Ditulis Oleh: Es Pernyata
Kamis, 17 Oktober 2019

HAJI Acok menyambut baik paparan Ratih tentang peluang bisnis pariwisata di Muara Badak. Paparan Ratih menguatkan yang selama ini dilakukannya dan sempat dicibir sebagai bermimpi di siang bolong.

Haji Acok, sejak tiga tahun lalu, membersihkan semak belukar di sebuah tanjung di kecamatan Muara Badak. Tanjung itu adalah daerah tidak berpenghuni karena teluk yang jauh cekung ke dalam. Karena tanjung itu di tepi laut, maka tanjung tersebut menyerupai pulau.

Untuk mencapainya melalui pantai desa Tanjung Limau, Kecamatan Muara Badak, diperlukan waktu sekira 10 menit menggunakan perahu bermotor. Akan lebih baik menggunakan kapal daripada perahu bermotor. Teluk yang memisahkan tanjung terhubung dengan laut dan gelombangnya cukup besar bila laut bergelora.
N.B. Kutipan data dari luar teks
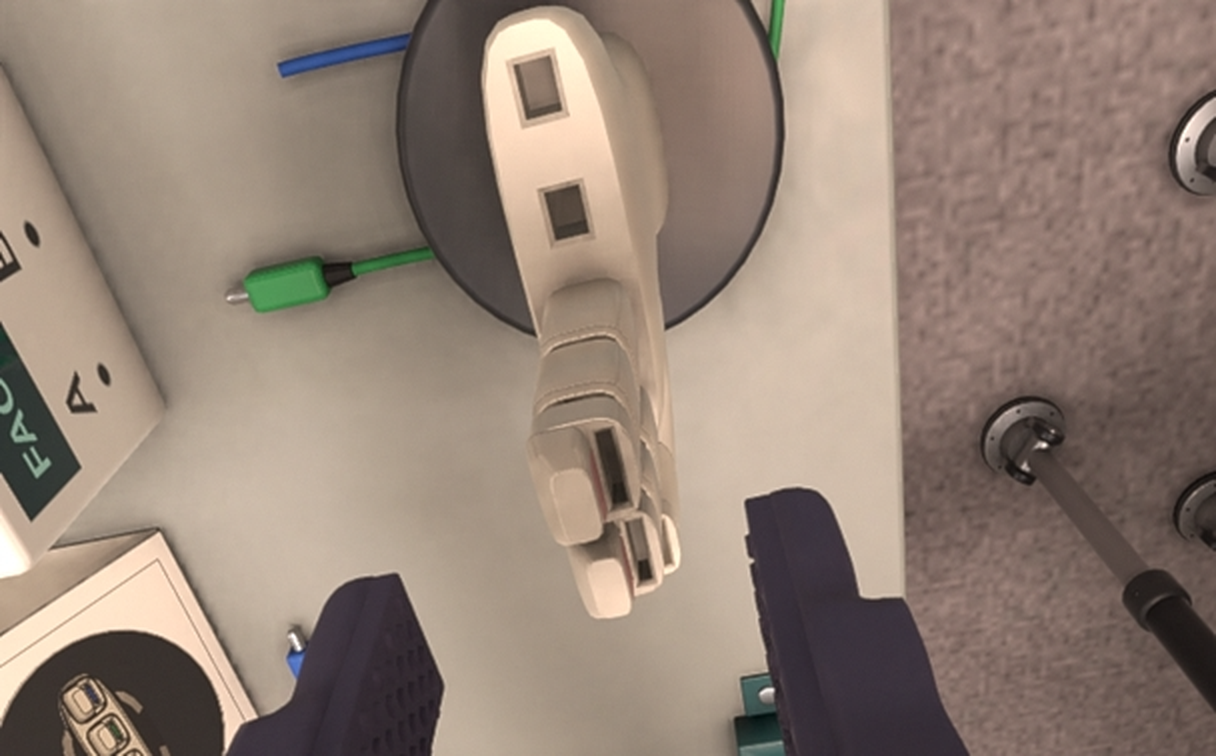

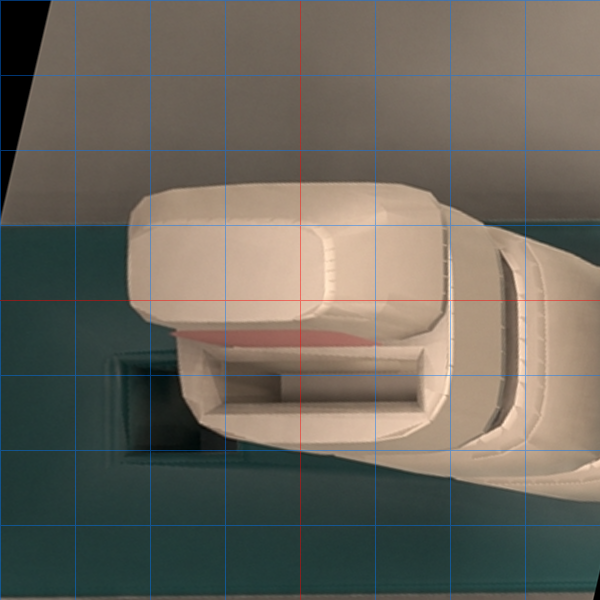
Tanjung itu menyerupai pantai yang landai. Jika musim pasang, sebagian kawasan tanjung terendam air laut. Sisi dalam tanjung itu berhadapan dengan desa Tanjung Limau. Sebelah luar berhadapan dengan Selat Makassar.

Tanjung itu sekarang lebih dikenal sebagai pantai. Dalam tiga tahun terakhir, tanjung ini kerap dikunjungi wisatawan dari Samarinda dan Bontang. Jarak dari Samarinda hanya sekira 40 km. Sementara dari arah Bontang sekira 80 km.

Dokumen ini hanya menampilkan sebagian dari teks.